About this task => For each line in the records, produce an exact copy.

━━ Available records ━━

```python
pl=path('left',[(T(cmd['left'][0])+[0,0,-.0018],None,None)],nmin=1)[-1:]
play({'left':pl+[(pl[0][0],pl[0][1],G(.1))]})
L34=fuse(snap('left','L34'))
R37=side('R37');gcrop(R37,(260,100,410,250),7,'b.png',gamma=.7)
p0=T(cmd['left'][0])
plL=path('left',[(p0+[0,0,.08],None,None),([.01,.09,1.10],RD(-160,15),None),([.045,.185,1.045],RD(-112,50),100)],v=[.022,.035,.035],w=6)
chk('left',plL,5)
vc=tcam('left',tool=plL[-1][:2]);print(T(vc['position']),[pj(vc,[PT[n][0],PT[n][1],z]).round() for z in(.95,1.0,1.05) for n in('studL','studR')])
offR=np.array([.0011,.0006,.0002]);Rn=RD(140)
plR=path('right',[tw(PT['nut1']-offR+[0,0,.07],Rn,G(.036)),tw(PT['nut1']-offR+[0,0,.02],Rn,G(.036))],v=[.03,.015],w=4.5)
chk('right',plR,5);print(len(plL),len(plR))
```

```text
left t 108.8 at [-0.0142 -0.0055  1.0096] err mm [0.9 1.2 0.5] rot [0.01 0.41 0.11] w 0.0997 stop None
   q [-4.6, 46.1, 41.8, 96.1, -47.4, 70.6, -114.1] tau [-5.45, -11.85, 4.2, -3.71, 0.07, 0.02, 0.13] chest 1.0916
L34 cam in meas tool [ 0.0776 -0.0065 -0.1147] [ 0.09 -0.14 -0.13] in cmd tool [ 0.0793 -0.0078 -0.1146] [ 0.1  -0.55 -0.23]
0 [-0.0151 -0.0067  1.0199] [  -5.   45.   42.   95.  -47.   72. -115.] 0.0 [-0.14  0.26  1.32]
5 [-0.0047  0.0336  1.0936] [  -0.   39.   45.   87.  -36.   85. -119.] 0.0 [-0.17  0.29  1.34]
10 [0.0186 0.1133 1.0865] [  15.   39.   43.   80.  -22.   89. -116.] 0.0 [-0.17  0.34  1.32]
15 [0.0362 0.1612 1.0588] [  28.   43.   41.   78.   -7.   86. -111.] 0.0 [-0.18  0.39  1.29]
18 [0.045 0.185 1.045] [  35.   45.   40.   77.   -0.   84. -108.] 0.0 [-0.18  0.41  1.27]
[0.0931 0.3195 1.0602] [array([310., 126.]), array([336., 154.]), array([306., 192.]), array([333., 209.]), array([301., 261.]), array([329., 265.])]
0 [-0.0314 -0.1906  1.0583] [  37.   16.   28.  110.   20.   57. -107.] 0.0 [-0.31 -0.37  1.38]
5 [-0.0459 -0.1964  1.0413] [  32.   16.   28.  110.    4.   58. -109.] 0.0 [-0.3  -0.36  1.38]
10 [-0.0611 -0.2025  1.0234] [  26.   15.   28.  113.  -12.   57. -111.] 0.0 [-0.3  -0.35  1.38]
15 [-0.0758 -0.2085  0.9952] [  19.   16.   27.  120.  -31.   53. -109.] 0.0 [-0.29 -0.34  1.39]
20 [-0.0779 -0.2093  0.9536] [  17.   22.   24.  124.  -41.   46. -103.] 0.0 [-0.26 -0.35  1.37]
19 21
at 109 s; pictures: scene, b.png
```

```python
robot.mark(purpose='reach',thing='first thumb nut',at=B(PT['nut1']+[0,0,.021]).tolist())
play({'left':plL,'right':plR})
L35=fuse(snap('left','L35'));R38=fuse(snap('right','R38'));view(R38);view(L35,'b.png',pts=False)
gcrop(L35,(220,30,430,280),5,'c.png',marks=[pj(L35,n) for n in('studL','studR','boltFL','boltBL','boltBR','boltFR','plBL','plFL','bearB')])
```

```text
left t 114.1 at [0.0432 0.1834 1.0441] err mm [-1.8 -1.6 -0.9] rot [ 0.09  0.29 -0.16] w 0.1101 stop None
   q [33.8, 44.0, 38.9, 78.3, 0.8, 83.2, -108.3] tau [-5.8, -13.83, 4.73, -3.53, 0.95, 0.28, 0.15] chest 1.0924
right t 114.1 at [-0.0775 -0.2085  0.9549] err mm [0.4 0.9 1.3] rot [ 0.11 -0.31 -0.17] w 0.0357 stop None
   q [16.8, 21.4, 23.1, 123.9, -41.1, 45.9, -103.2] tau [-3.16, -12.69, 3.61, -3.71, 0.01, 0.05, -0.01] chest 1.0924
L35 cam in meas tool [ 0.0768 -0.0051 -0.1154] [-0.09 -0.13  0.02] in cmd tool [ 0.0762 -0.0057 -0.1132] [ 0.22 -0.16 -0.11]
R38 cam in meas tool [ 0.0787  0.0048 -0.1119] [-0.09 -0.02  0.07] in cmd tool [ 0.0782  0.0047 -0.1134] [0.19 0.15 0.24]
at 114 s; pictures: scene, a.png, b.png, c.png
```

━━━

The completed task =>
```python
pl=path('left',[(T(cmd['left'][0])+[0,0,-.0018],None,None)],nmin=1)[-1:]
play({'left':pl+[(pl[0][0],pl[0][1],G(.1))]})
L34=fuse(snap('left','L34'))
R37=side('R37');gcrop(R37,(260,100,410,250),7,'b.png',gamma=.7)
p0=T(cmd['left'][0])
plL=path('left',[(p0+[0,0,.08],None,None),([.01,.09,1.10],RD(-160,15),None),([.045,.185,1.045],RD(-112,50),100)],v=[.022,.035,.035],w=6)
chk('left',plL,5)
vc=tcam('left',tool=plL[-1][:2]);print(T(vc['position']),[pj(vc,[PT[n][0],PT[n][1],z]).round() for z in(.95,1.0,1.05) for n in('studL','studR')])
offR=np.array([.0011,.0006,.0002]);Rn=RD(140)
plR=path('right',[tw(PT['nut1']-offR+[0,0,.07],Rn,G(.036)),tw(PT['nut1']-offR+[0,0,.02],Rn,G(.036))],v=[.03,.015],w=4.5)
chk('right',plR,5);print(len(plL),len(plR))
```

```text
left t 108.8 at [-0.0142 -0.0055  1.0096] err mm [0.9 1.2 0.5] rot [0.01 0.41 0.11] w 0.0997 stop None
   q [-4.6, 46.1, 41.8, 96.1, -47.4, 70.6, -114.1] tau [-5.45, -11.85, 4.2, -3.71, 0.07, 0.02, 0.13] chest 1.0916
L34 cam in meas tool [ 0.0776 -0.0065 -0.1147] [ 0.09 -0.14 -0.13] in cmd tool [ 0.0793 -0.0078 -0.1146] [ 0.1  -0.55 -0.23]
0 [-0.0151 -0.0067  1.0199] [  -5.   45.   42.   95.  -47.   72. -115.] 0.0 [-0.14  0.26  1.32]
5 [-0.0047  0.0336  1.0936] [  -0.   39.   45.   87.  -36.   85. -119.] 0.0 [-0.17  0.29  1.34]
10 [0.0186 0.1133 1.0865] [  15.   39.   43.   80.  -22.   89. -116.] 0.0 [-0.17  0.34  1.32]
15 [0.0362 0.1612 1.0588] [  28.   43.   41.   78.   -7.   86. -111.] 0.0 [-0.18  0.39  1.29]
18 [0.045 0.185 1.045] [  35.   45.   40.   77.   -0.   84. -108.] 0.0 [-0.18  0.41  1.27]
[0.0931 0.3195 1.0602] [array([310., 126.]), array([336., 154.]), array([306., 192.]), array([333., 209.]), array([301., 261.]), array([329., 265.])]
0 [-0.0314 -0.1906  1.0583] [  37.   16.   28.  110.   20.   57. -107.] 0.0 [-0.31 -0.37  1.38]
5 [-0.0459 -0.1964  1.0413] [  32.   16.   28.  110.    4.   58. -109.] 0.0 [-0.3  -0.36  1.38]
10 [-0.0611 -0.2025  1.0234] [  26.   15.   28.  113.  -12.   57. -111.] 0.0 [-0.3  -0.35  1.38]
15 [-0.0758 -0.2085  0.9952] [  19.   16.   27.  120.  -31.   53. -109.] 0.0 [-0.29 -0.34  1.39]
20 [-0.0779 -0.2093  0.9536] [  17.   22.   24.  124.  -41.   46. -103.] 0.0 [-0.26 -0.35  1.37]
19 21
at 109 s; pictures: scene, b.png
```

```python
robot.mark(purpose='reach',thing='first thumb nut',at=B(PT['nut1']+[0,0,.021]).tolist())
play({'left':plL,'right':plR})
L35=fuse(snap('left','L35'));R38=fuse(snap('right','R38'));view(R38);view(L35,'b.png',pts=False)
gcrop(L35,(220,30,430,280),5,'c.png',marks=[pj(L35,n) for n in('studL','studR','boltFL','boltBL','boltBR','boltFR','plBL','plFL','bearB')])
```

```text
left t 114.1 at [0.0432 0.1834 1.0441] err mm [-1.8 -1.6 -0.9] rot [ 0.09  0.29 -0.16] w 0.1101 stop None
   q [33.8, 44.0, 38.9, 78.3, 0.8, 83.2, -108.3] tau [-5.8, -13.83, 4.73, -3.53, 0.95, 0.28, 0.15] chest 1.0924
right t 114.1 at [-0.0775 -0.2085  0.9549] err mm [0.4 0.9 1.3] rot [ 0.11 -0.31 -0.17] w 0.0357 stop None
   q [16.8, 21.4, 23.1, 123.9, -41.1, 45.9, -103.2] tau [-3.16, -12.69, 3.61, -3.71, 0.01, 0.05, -0.01] chest 1.0924
L35 cam in meas tool [ 0.0768 -0.0051 -0.1154] [-0.09 -0.13  0.02] in cmd tool [ 0.0762 -0.0057 -0.1132] [ 0.22 -0.16 -0.11]
R38 cam in meas tool [ 0.0787  0.0048 -0.1119] [-0.09 -0.02  0.07] in cmd tool [ 0.0782  0.0047 -0.1134] [0.19 0.15 0.24]
at 114 s; pictures: scene, a.png, b.png, c.png
```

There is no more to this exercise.